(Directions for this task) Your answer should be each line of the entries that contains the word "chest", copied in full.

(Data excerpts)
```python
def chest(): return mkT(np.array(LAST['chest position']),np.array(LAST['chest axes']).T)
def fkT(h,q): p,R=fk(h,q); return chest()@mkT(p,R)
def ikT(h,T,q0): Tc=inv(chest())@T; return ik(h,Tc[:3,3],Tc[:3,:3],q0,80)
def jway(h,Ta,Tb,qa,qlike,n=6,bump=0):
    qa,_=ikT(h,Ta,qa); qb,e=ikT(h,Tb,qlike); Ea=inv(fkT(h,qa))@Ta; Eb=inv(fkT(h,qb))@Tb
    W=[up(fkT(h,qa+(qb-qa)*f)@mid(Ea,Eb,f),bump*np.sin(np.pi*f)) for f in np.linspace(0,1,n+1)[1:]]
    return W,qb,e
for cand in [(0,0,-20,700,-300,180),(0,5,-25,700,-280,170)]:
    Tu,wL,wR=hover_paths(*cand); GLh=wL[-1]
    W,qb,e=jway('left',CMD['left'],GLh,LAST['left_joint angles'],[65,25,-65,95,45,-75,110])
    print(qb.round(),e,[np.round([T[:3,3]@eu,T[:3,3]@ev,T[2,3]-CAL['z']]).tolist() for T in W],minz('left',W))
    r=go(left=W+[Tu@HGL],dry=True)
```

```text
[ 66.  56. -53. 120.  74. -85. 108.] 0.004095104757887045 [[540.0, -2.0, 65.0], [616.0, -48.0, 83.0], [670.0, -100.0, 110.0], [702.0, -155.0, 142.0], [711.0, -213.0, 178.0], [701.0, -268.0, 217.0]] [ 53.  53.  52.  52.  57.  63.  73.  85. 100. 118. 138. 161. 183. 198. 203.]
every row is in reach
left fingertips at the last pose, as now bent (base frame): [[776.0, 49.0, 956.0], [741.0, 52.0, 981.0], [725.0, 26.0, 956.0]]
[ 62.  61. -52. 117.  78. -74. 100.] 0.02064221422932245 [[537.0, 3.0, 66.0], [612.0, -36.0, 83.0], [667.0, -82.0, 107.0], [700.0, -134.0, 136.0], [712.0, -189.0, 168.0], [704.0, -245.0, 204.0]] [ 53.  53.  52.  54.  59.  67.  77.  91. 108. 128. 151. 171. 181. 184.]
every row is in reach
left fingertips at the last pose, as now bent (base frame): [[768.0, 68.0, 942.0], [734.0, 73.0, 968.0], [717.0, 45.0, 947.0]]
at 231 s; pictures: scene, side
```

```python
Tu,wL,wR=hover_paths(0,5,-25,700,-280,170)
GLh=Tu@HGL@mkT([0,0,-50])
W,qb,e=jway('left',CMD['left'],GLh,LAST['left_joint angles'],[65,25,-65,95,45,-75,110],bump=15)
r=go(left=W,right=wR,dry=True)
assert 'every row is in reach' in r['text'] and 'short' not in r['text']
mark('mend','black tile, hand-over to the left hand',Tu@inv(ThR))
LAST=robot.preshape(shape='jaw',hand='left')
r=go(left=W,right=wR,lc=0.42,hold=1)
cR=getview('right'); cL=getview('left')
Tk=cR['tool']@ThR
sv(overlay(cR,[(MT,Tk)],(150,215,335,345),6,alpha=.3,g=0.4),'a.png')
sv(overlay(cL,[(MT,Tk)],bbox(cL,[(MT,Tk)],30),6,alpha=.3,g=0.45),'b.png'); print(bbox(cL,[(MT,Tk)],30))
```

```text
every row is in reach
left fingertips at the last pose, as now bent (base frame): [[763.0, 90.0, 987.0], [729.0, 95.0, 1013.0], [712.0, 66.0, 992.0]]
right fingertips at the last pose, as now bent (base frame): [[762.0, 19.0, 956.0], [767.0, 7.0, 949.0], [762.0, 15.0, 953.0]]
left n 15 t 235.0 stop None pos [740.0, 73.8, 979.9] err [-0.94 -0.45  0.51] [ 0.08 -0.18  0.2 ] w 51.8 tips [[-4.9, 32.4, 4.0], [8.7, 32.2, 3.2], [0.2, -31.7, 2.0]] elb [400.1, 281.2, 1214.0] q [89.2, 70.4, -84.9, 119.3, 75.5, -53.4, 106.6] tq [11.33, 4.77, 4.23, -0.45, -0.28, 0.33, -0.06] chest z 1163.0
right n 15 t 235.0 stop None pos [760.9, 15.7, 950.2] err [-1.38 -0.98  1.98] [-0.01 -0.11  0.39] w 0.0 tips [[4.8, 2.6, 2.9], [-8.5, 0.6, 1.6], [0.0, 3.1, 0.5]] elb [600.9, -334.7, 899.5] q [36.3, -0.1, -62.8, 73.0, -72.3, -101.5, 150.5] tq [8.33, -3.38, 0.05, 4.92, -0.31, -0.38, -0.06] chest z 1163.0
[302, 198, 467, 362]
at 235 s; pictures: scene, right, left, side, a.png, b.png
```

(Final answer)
def chest(): return mkT(np.array(LAST['chest position']),np.array(LAST['chest axes']).T)
def fkT(h,q): p,R=fk(h,q); return chest()@mkT(p,R)
def ikT(h,T,q0): Tc=inv(chest())@T; return ik(h,Tc[:3,3],Tc[:3,:3],q0,80)
left n 15 t 235.0 stop None pos [740.0, 73.8, 979.9] err [-0.94 -0.45  0.51] [ 0.08 -0.18  0.2 ] w 51.8 tips [[-4.9, 32.4, 4.0], [8.7, 32.2, 3.2], [0.2, -31.7, 2.0]] elb [400.1, 281.2, 1214.0] q [89.2, 70.4, -84.9, 119.3, 75.5, -53.4, 106.6] tq [11.33, 4.77, 4.23, -0.45, -0.28, 0.33, -0.06] chest z 1163.0
right n 15 t 235.0 stop None pos [760.9, 15.7, 950.2] err [-1.38 -0.98  1.98] [-0.01 -0.11  0.39] w 0.0 tips [[4.8, 2.6, 2.9], [-8.5, 0.6, 1.6], [0.0, 3.1, 0.5]] elb [600.9, -334.7, 899.5] q [36.3, -0.1, -62.8, 73.0, -72.3, -101.5, 150.5] tq [8.33, -3.38, 0.05, 4.92, -0.31, -0.38, -0.06] chest z 1163.0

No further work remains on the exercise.